Citi Highlights Stablecoins’ Rising Role in Treasury Demand and Dollar Dominance
As stablecoins continue to gain traction, their influence on U.S. Treasury demand is becoming increasingly pronounced, according to a recent report by Citigroup.
The bank points out that stablecoin issuers are driving higher demand for short-term Treasury bills, though this increase may be partly offset by funds migrating from traditional money market instruments. Upcoming legislation could accelerate this trend by mandating that stablecoin reserves be held in government debt with short maturities.
Citi also stresses that the prominence of dollar-backed stablecoins, such as USDT, mirrors the U.S. dollar’s status as the world’s primary reserve currency, rather than causing it. These tokens remain crucial for crypto trading and blockchain payment networks.
Beyond crypto-native players, major companies like PayPal (PYPL) and Visa (V) are experimenting with stablecoin applications, pointing to broader adoption in mainstream finance.

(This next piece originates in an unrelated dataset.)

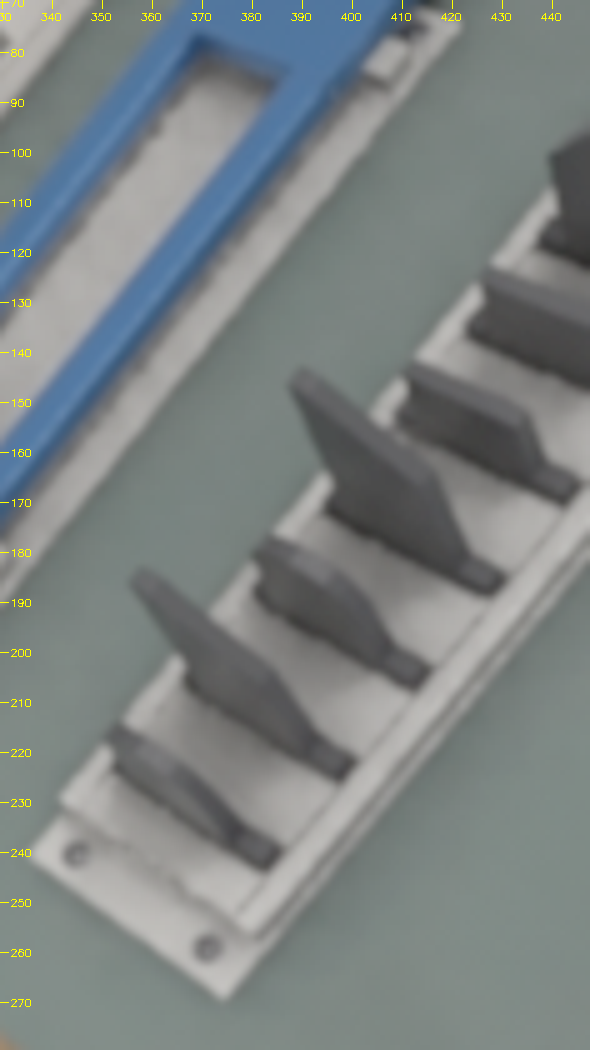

The stablecoin market could reach between $1.6 trillion and $3.7 trillion by 2030, Citi estimates. However, regulatory constraints—particularly on returns—could limit growth potential.
Ultimately, Citi sees stablecoin trends as a valuable gauge for the future evolution of the global monetary order, highlighting how digital currencies are reshaping the intersection of finance and technology.